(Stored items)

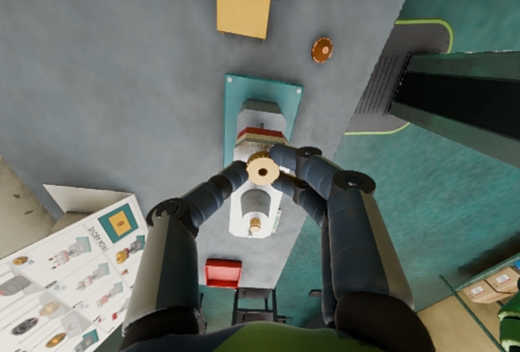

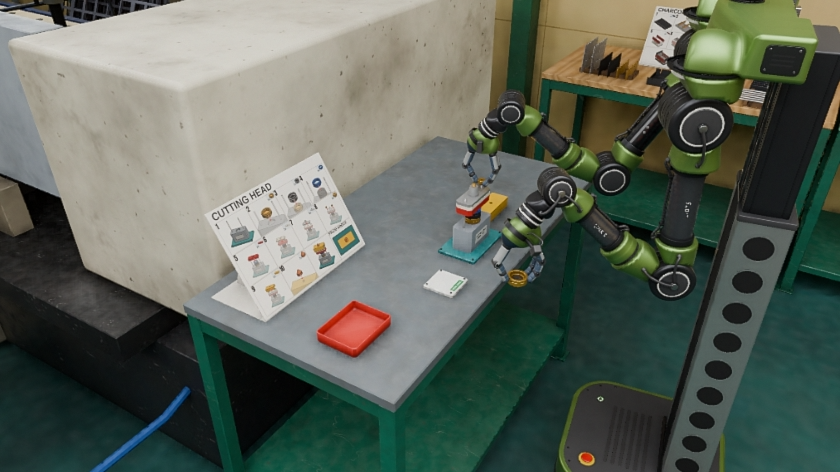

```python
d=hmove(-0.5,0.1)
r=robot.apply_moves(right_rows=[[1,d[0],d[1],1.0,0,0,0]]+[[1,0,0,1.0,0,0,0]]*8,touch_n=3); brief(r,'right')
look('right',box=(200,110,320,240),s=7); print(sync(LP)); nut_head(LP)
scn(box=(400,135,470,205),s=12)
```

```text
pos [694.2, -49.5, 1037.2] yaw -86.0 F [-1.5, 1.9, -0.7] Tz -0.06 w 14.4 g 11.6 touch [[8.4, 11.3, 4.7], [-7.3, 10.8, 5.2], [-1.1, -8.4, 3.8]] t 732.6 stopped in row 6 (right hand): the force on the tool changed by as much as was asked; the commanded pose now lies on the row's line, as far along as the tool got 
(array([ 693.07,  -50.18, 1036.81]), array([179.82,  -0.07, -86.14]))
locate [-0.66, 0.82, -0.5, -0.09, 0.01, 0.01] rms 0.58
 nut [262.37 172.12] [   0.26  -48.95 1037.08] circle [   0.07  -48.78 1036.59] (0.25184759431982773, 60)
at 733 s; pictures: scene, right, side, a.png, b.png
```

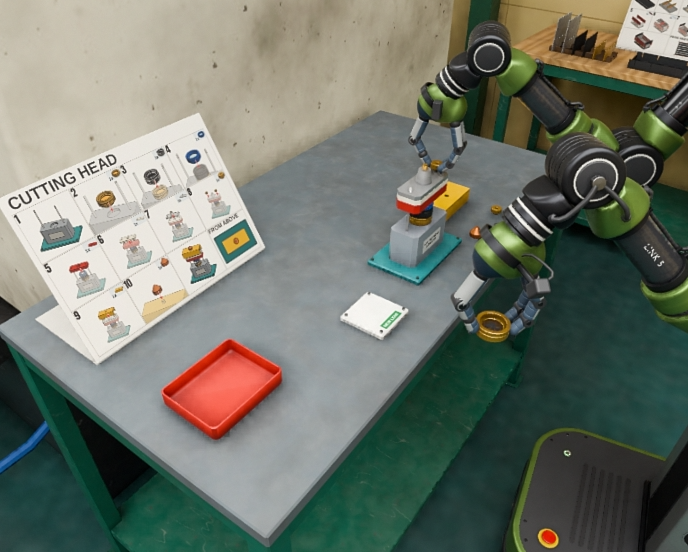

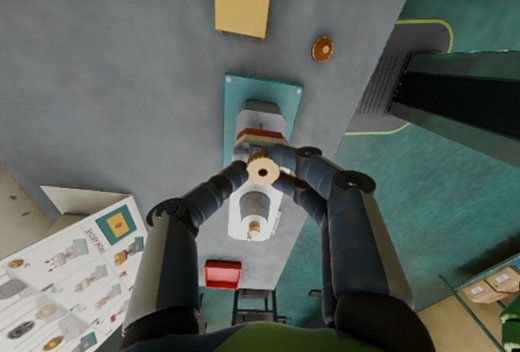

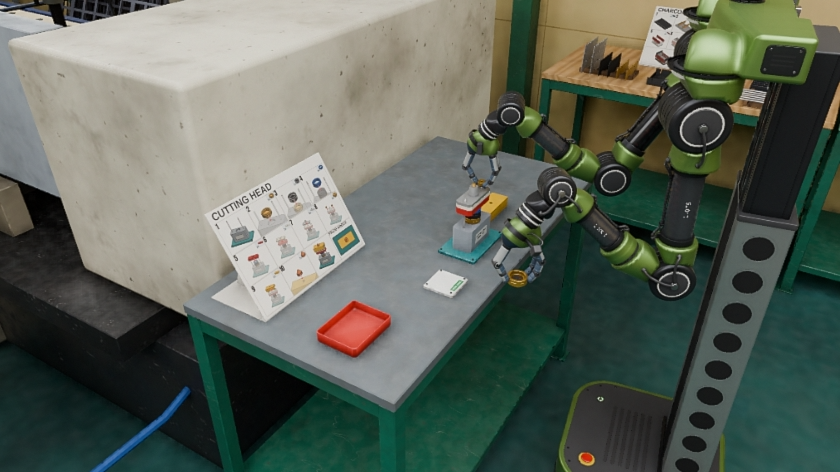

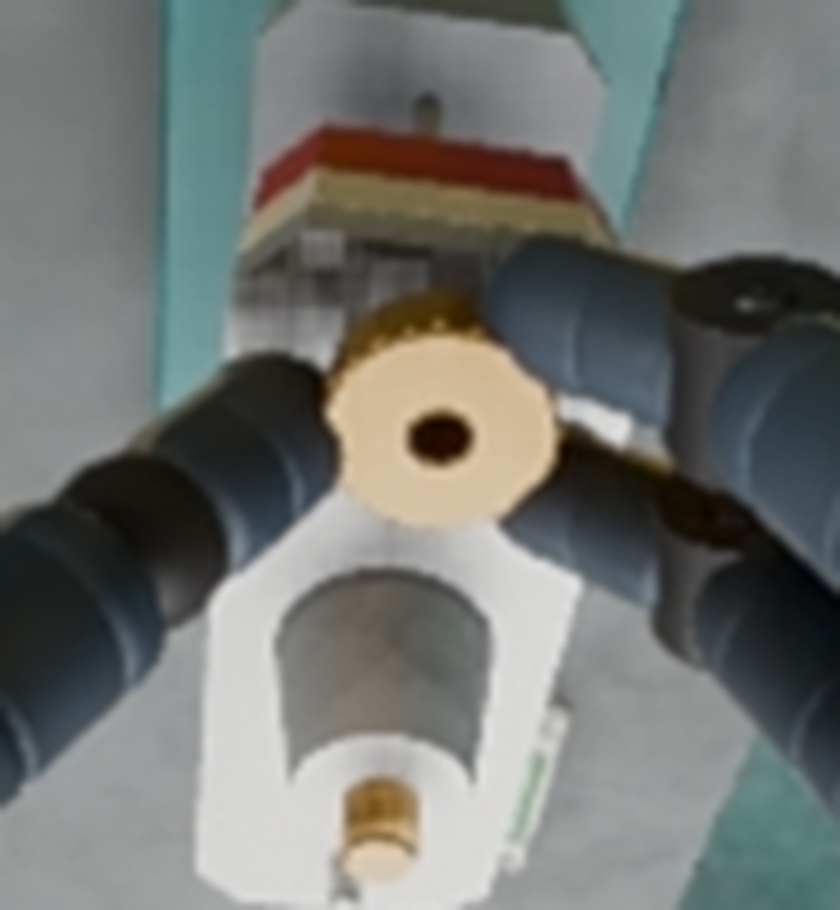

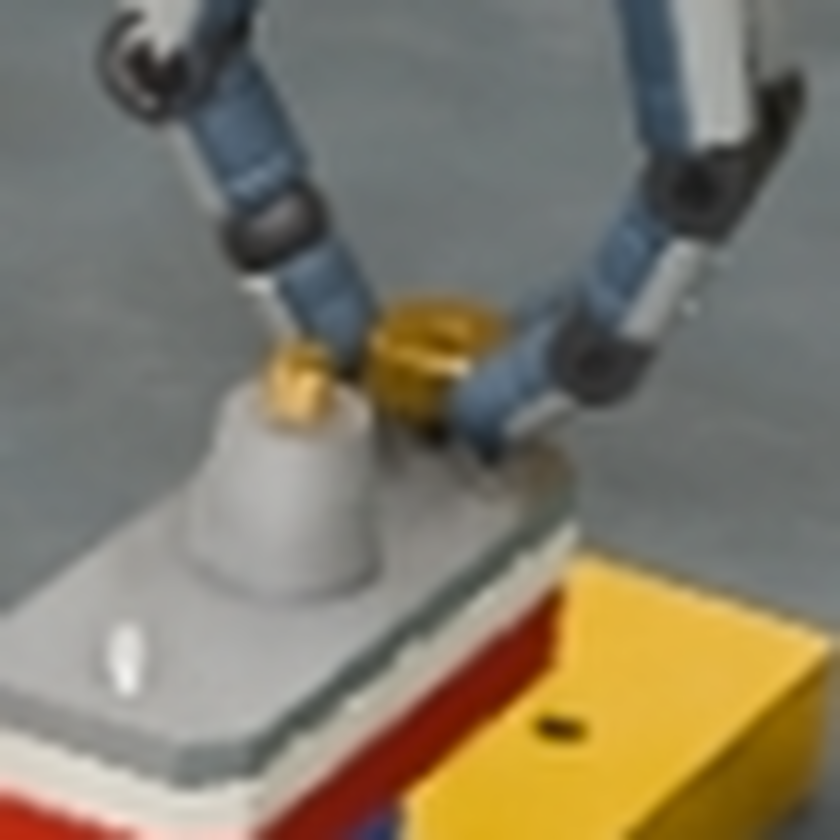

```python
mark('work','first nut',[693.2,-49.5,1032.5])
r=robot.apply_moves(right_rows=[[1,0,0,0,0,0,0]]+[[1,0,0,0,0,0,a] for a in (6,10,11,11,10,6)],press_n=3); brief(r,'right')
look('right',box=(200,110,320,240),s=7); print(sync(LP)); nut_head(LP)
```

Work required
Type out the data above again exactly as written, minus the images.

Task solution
```python
d=hmove(-0.5,0.1)
r=robot.apply_moves(right_rows=[[1,d[0],d[1],1.0,0,0,0]]+[[1,0,0,1.0,0,0,0]]*8,touch_n=3); brief(r,'right')
look('right',box=(200,110,320,240),s=7); print(sync(LP)); nut_head(LP)
scn(box=(400,135,470,205),s=12)
```

```text
pos [694.2, -49.5, 1037.2] yaw -86.0 F [-1.5, 1.9, -0.7] Tz -0.06 w 14.4 g 11.6 touch [[8.4, 11.3, 4.7], [-7.3, 10.8, 5.2], [-1.1, -8.4, 3.8]] t 732.6 stopped in row 6 (right hand): the force on the tool changed by as much as was asked; the commanded pose now lies on the row's line, as far along as the tool got 
(array([ 693.07,  -50.18, 1036.81]), array([179.82,  -0.07, -86.14]))
locate [-0.66, 0.82, -0.5, -0.09, 0.01, 0.01] rms 0.58
 nut [262.37 172.12] [   0.26  -48.95 1037.08] circle [   0.07  -48.78 1036.59] (0.25184759431982773, 60)
at 733 s; pictures: scene, right, side, a.png, b.png
```






```python
mark('work','first nut',[693.2,-49.5,1032.5])
r=robot.apply_moves(right_rows=[[1,0,0,0,0,0,0]]+[[1,0,0,0,0,0,a] for a in (6,10,11,11,10,6)],press_n=3); brief(r,'right')
look('right',box=(200,110,320,240),s=7); print(sync(LP)); nut_head(LP)
```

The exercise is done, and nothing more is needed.